More NewsAOL, Time Warner Cable Launch Joint Service

AOL, Time Warner Cable Launch Joint Service

New eyeballs for advertisers: Time Warner launches a cross-division initiative, four years after merger stirred dreams of mega-media convergence.

Time Warner today announced a new “Road Runner Plus AOL” broadband access and content package it will market to existing Time Warner Cable customers and AOL dial-up subscribers.

This strategic agreement between corporate siblings Time Warner Cable and America Online marks a new level of cooperation many envisioned when AOL merged with Time Warner four years ago. The two began cross-promoting each other’s offerings in April 2004, but this new service goes beyond a co-marketing arrangement, according to company officials.

“This is different in character, scale and scope than anything we’ve done before,” said Jonathan Miller, AOL chairman and CEO.

AOL advertisers will gain access to Time Warner Cable’s customers, both the ones who migrate to the combined service and those who stay with their existing Road Runner service. AOL will manage advertising and search opportunities for both the new offering and the Road Runner portal, and Time Warner Cable will begin to integrate both branded and “white-label” offerings from AOL into Road Runner content.

Time Warner Cable will offer AOL content services to its existing Road Runner broadband subscribers, and will attempt to migrate AOL’s current 3 million dial-up customers within Time Warner Cable’s service footprint over the next two years.

The move addresses lingering questions of how AOL, long a dominant dial-up access provider, would remain relevant in a broadband landscape. AOL recently began a shift toward its “over the top” strategy, separating content from access. It launched its AOL for Broadband “bring your own access” product in March 2003, providing advertising, search, commerce and select premium services on top of other broadband providers’ offerings.

Cooperation on this sort of offering stalled in the past over who would provide access to customers. Now that AOL is transitioning out of the access business, it’s easier to come to an agreement that suits both corporate divisions, said Glenn Britt, chairman and CEO of Time Warner Cable.

“This deal recognizes that the primary seller of access is the cable company, and the primary seller of features and advertising is AOL,” Britt said.

Miller pointed out the deal couldn’t have taken place two years ago, when AOL was struggling for advertising dollars.

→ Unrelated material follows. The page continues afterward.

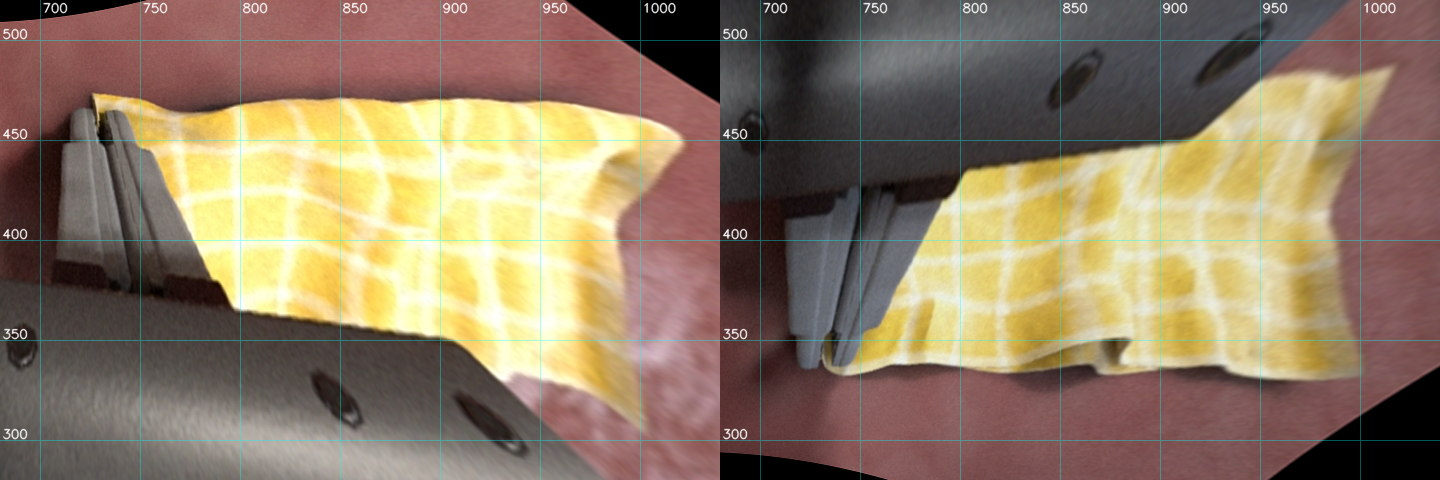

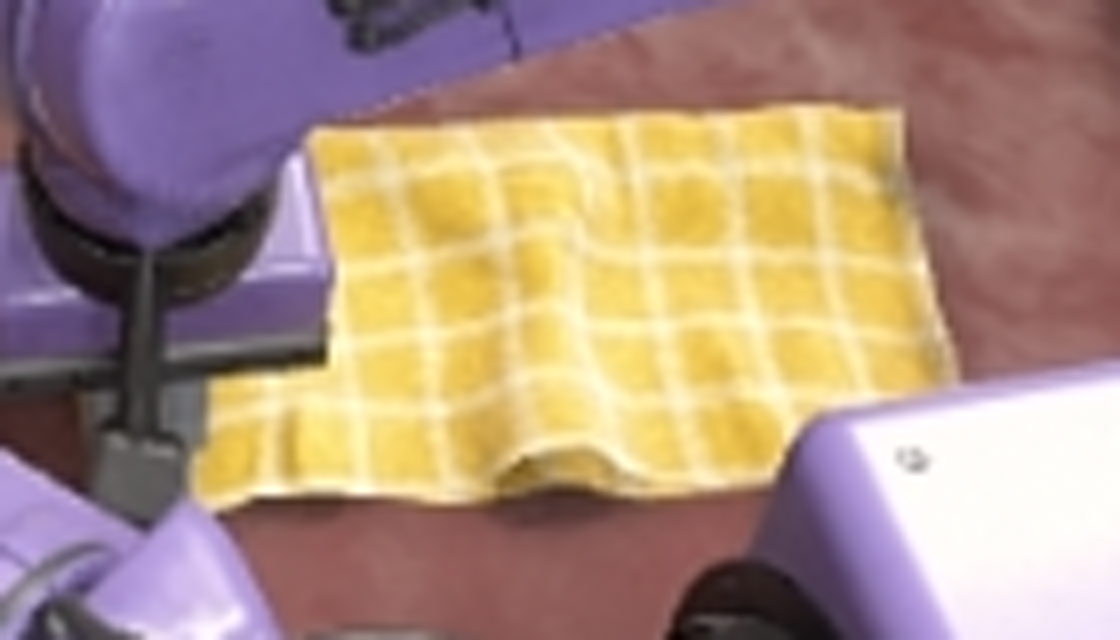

Time Warner Chairman Dick Parsons has said AOL will report $1 billion in 2004 advertising revenue when it reveals earnings to Wall Street on Friday.

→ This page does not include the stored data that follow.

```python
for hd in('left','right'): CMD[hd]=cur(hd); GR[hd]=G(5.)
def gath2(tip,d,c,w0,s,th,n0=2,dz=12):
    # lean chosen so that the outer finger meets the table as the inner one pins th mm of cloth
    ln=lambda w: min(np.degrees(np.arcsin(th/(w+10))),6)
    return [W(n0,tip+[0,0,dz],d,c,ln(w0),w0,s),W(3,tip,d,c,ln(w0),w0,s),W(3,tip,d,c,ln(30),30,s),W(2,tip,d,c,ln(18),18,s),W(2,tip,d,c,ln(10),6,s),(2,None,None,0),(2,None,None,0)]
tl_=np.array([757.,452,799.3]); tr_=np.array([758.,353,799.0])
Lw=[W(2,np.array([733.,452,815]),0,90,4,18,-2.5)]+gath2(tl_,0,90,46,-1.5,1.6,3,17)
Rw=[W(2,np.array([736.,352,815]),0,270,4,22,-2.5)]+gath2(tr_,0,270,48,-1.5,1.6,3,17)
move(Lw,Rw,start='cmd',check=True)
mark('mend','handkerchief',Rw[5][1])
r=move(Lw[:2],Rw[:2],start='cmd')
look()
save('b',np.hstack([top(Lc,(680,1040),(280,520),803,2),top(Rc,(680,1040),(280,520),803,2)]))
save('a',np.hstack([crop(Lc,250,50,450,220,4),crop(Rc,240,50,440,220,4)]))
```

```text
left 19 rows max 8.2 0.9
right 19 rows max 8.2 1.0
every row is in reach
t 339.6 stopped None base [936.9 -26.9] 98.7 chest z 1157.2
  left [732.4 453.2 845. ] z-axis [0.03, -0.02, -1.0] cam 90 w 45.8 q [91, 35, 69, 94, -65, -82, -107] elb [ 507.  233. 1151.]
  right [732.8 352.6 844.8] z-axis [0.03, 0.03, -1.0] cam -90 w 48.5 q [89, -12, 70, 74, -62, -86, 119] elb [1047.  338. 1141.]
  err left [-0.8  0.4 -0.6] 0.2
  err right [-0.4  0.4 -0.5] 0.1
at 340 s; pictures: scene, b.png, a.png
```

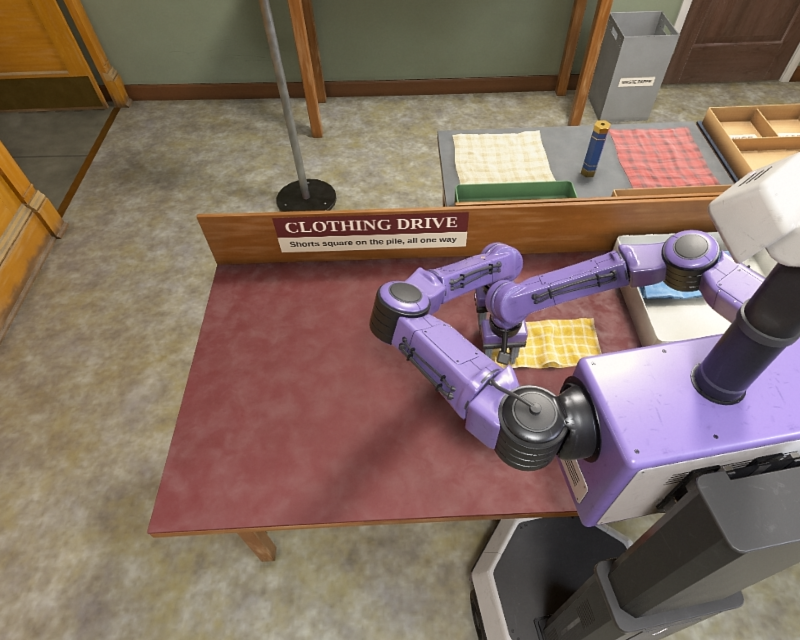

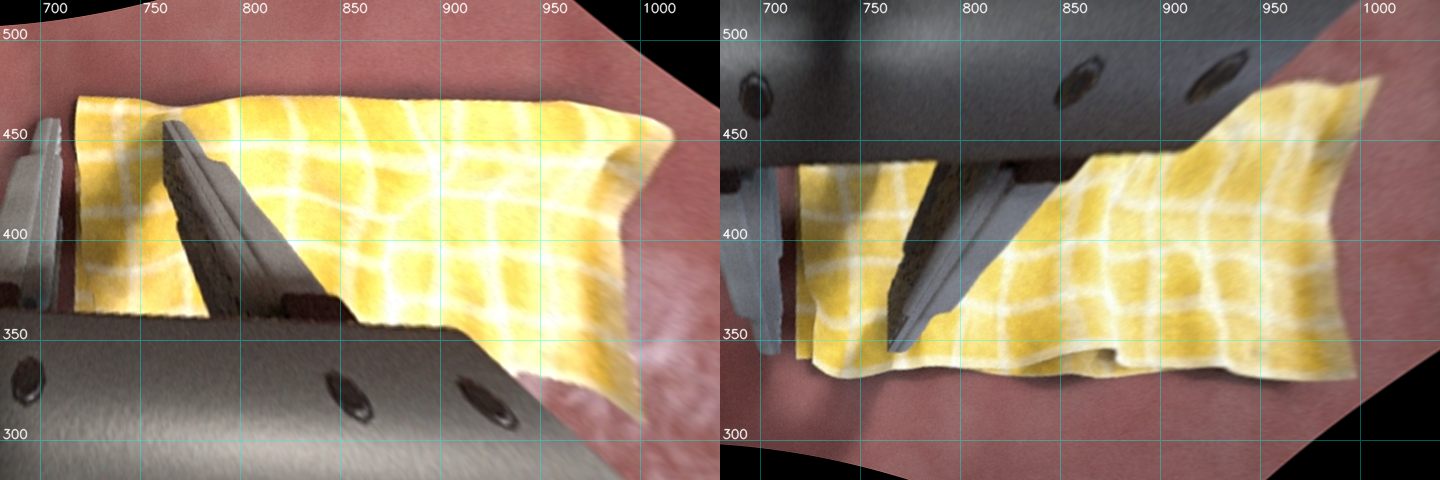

The new broadband offering will consist of a special edition of the AOL client, with content and features optimized for broadband, combined with Road Runner’s high-speed connectivity and content. Subscribers get unlimited broadband access and 10 hours of dial-up connectivity monthly.

The service will first be offered in the Raleigh, N.C., market, followed by Time Warner Cable’s other national markets. Pricing will vary by market and connection speed, with various offers being tested in each market. Miller and Britt wouldn’t comment on specific price points, but said a pricing strategy will aim to drive share while maximizing profitability. Road Runner broadband is currently priced at $44.95 a month in the Raleigh market, while AOL for Broadband is priced at $14.95 a month on top of any access charges.

Time Warner Cable will manage subscription billing and customer care for its services, providing a share of subscriber revenues to AOL. America Online will provide a share of its advertising, search, commerce and select premium services revenues to Time Warner Cable.

While the service was designed to adopt to other broadband providers in the future, it won’t be available to competing providers in areas served by Time Warner Cable, Miller said.